03 septembre 2019

D'origine incontrôlée

Je venais d’entrer chez mon épicier préféré. 
Nous étions en fin d’après midi et je n’avais rien à manger pour le soir. 
Après une balade en moto dans quelques uns des plus beaux coins du coin,  j'étais allé me poser face aux dentelles derrière lesquelles à cette période le soleil se couchait, je m'étais assis face à l'incendie qui s'annonçait, j'avais pris le temps comme si nous étions deux puis, j’avais fini mon tour par chez lui. Elle, elle y était déjà, une cinquantaine insignifiante, fringuée banalement, un jean, un pull, rien à redire. Un peu exaltée, m'a-t-il semblé, mais rien ne présageait de ce qui allait suivre. Croiser des dingues en ville c'était comme rencontrer des vaches à la campagne... Elle avait rempli son cabas, rangé sa monnaie et elle s’apprêtait à partir. Comme, à part moi, personne ne la pressait elle s’était mise à blaguer avec le vendeur. Blaguer, ici c’est parler et c’est la deuxième utilité des courses. C’est aussi pour parler qu’on va les faire.
À la première phrase entendue, j’ai su que ça allait, comme on dit, déraper. Mais je ne savais pas encore à quel point…
J’ai attrapé au vol les derniers mots: 
___ Ah ben non, moi, je veux qu’il me ramène une blanche…
J’ai fait mine dans mon crâne de penser à la bière, à la salade, à une baguette peu cuite mais non ce n’était pas de ça qu’elle parlait… C’était de son fils… Et de ce qu’il pourrait éventuellement lui « ramener » à elle, comme belle fille.
Et oui, oui si c’est à ça que vous venez de penser, vous n’avez pas eu tort. C’était ça qu’elle vomissait en toute tranquillité, devant tout le monde et fortement. Bienvenue en Provence… Et puis, comme une digue qui lâche, elle a poursuivi :
___  Le mieux ce serait une du Nord, elles sont costaudes et travailleuses, mais une italienne ou une espagnole oui, je serais d’accord, elles sont un peu comme nous autres, mais pas une arabe, ni une noire et je ne suis pas raciste. Ah ça non je n’ai rien contre les autres mais je veux qu’elle soit blanche et il le sait. Il est bien au courant. Une arabe je ne pourrais jamais avoir confiance et une noire on serait trop différents, alors il a intérêt à se trouver une gentilles petite blanche de chez nous… Et je ne suis pas raciste, ils ont le droit de se marier mais entre eux, qu’elles touchent pas à mon fils…
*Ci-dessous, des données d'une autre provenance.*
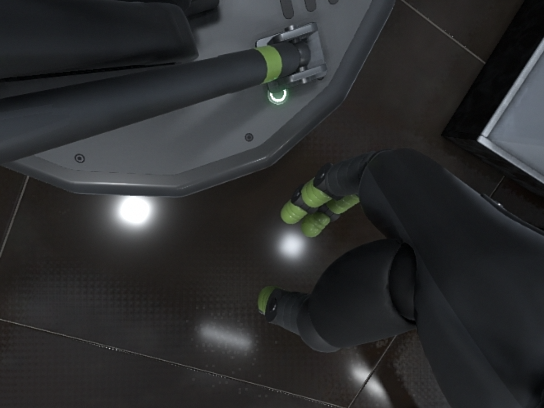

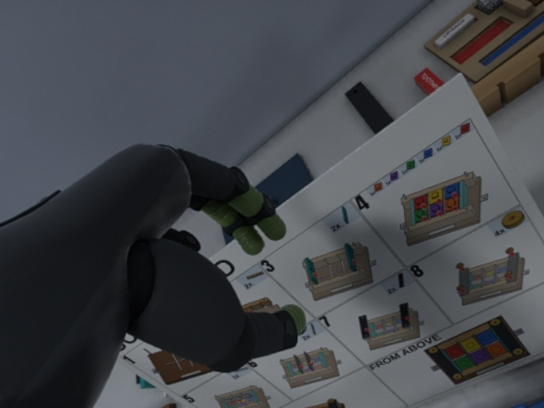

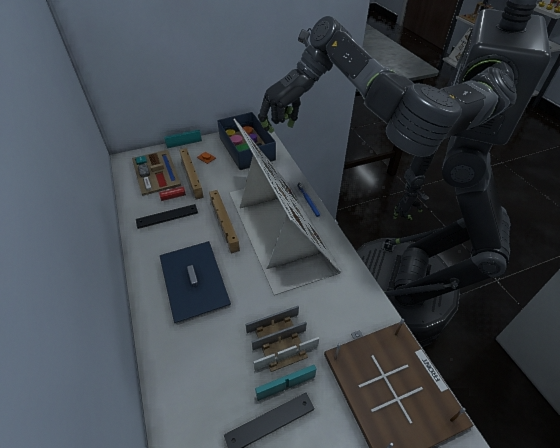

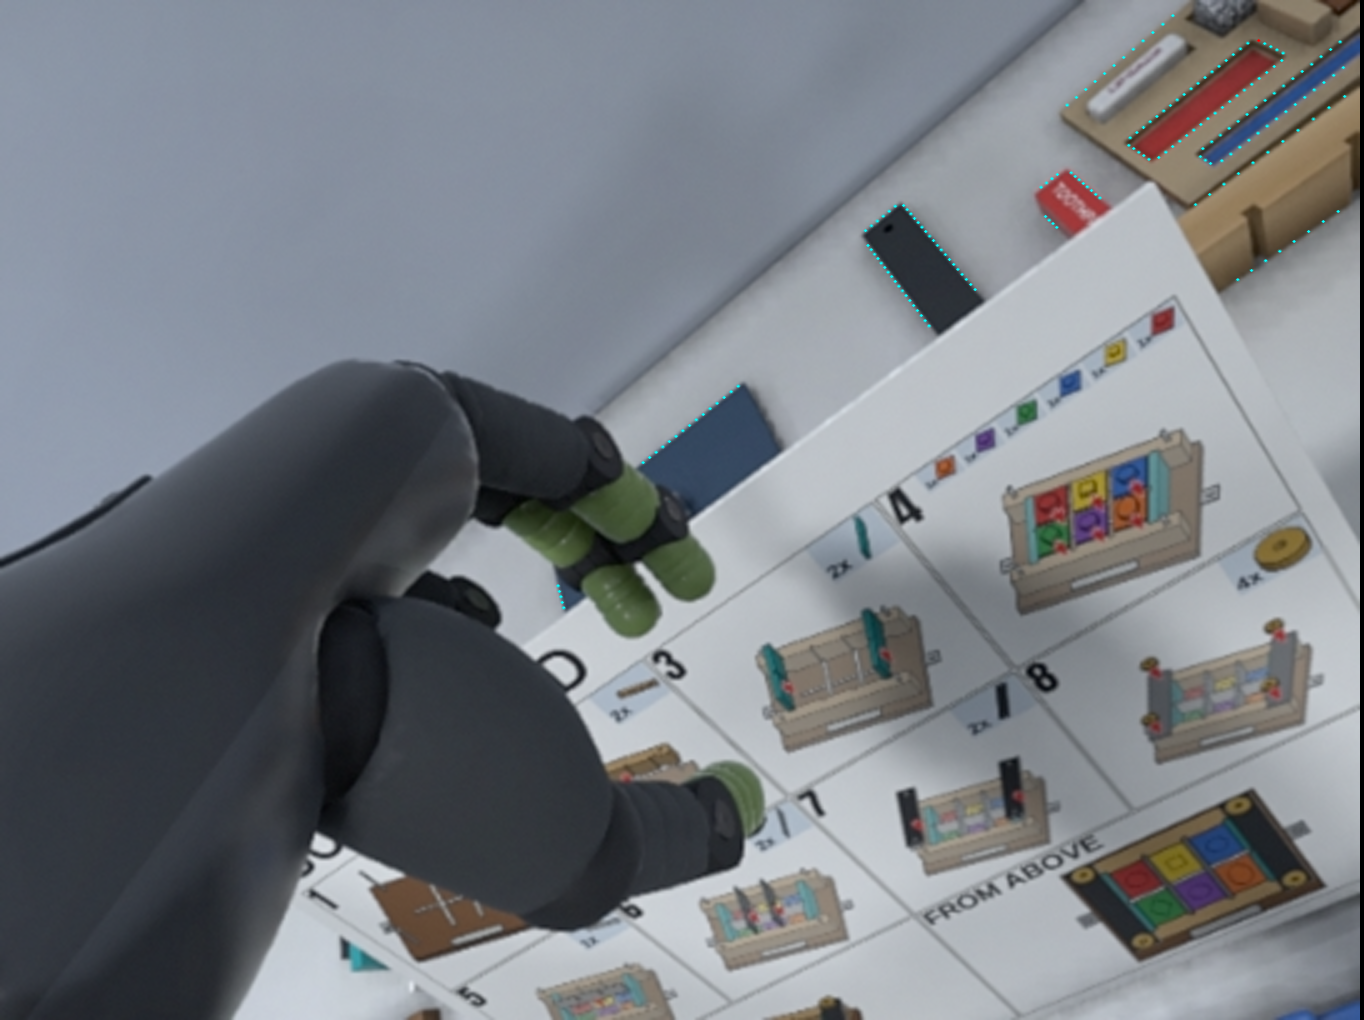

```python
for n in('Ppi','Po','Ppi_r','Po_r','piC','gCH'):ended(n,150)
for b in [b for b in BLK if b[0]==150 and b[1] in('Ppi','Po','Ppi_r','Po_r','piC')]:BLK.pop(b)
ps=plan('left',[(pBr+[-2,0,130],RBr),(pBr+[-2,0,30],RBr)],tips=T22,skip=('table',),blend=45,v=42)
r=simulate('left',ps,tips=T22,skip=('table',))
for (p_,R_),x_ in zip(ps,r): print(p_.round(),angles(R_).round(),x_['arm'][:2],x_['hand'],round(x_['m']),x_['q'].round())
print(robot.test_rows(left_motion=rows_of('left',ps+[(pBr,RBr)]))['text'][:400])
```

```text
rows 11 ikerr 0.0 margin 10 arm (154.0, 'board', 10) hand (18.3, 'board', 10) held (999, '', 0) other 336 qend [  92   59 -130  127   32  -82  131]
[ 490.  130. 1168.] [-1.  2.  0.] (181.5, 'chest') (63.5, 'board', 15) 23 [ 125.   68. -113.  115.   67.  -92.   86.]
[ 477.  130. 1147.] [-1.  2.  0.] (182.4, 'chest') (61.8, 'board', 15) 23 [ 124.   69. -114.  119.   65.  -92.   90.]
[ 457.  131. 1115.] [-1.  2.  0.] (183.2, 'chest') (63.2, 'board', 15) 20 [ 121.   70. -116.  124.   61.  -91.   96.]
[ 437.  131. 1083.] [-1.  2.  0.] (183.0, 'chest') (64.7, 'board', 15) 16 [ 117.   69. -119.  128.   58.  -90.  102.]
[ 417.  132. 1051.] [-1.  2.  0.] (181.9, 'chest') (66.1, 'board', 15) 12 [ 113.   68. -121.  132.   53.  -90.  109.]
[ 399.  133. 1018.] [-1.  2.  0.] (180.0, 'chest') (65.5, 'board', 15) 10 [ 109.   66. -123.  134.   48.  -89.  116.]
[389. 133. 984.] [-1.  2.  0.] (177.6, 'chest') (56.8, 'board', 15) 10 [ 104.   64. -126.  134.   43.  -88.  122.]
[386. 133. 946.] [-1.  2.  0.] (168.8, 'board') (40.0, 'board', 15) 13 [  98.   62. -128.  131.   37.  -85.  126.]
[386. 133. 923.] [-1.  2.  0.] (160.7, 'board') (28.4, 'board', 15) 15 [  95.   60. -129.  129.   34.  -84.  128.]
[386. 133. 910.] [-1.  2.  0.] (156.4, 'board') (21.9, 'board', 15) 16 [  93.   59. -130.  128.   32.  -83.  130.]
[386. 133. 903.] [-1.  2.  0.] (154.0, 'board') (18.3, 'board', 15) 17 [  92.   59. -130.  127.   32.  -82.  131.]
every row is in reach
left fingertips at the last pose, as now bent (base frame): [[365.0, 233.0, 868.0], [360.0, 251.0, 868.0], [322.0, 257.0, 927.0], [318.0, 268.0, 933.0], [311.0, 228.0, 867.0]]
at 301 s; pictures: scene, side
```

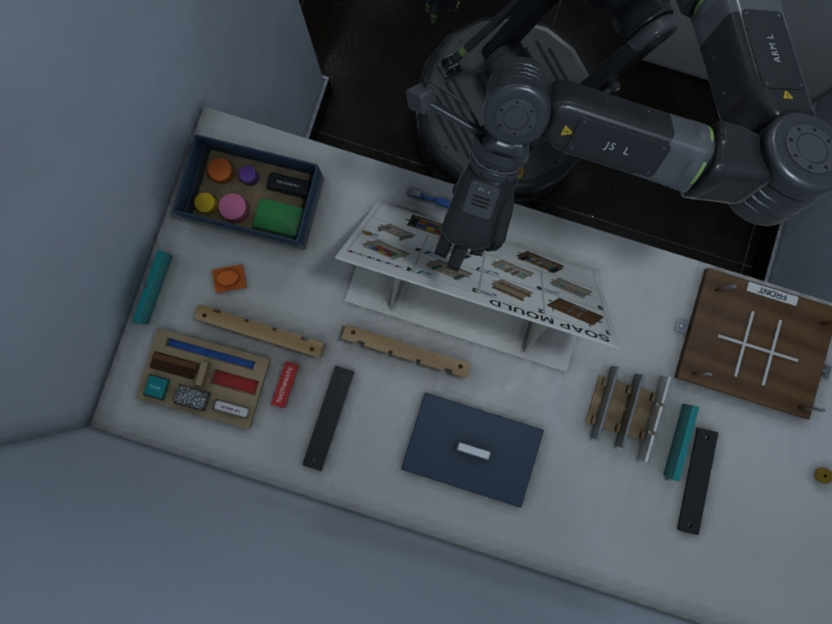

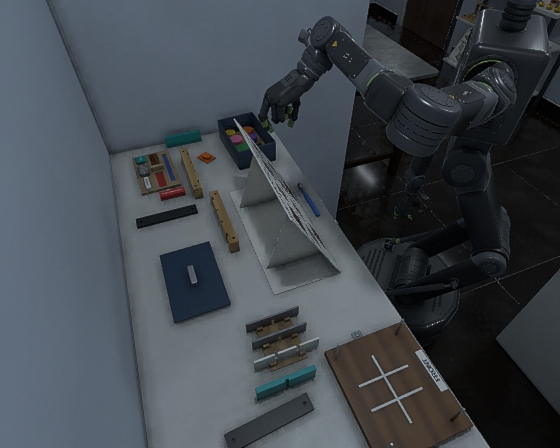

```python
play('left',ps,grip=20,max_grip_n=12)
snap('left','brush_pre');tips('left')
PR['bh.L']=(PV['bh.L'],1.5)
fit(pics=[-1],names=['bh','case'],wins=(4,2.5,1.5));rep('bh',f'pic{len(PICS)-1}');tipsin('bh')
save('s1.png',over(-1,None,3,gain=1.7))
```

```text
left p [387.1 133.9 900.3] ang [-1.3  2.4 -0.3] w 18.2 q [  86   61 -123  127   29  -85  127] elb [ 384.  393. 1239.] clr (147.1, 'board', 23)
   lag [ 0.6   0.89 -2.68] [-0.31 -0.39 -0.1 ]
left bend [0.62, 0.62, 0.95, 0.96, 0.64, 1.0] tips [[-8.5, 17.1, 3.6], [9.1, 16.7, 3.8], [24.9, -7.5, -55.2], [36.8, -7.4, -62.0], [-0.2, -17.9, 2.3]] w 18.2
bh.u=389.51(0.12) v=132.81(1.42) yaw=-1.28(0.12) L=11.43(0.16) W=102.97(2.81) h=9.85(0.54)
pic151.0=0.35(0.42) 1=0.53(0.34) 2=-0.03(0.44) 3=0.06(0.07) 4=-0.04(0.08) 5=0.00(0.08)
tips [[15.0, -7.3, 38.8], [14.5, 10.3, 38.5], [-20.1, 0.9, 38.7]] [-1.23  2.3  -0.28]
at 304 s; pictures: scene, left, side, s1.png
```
J’étais anéanti et je regardais le commerçant qui entendait ce torrent abject.
À la fin de son tsunami de boue, elle s’est tourné vers moi, elle m’a regardé en s’adressant à moi et elle m’a interrogé: N’est-ce pas Monsieur ?
J’ai levé la herse. En faisant demi-tour, je lui ai dit :
Oh lal la ! On ne se connaît pas, vous ne me parlez pas, vous ne me demandez rien à moi, Madame. 
Et aux autres dans le magasin :
Au revoir messieurs dames, pour moi, ce soir, ce sera pois chiches.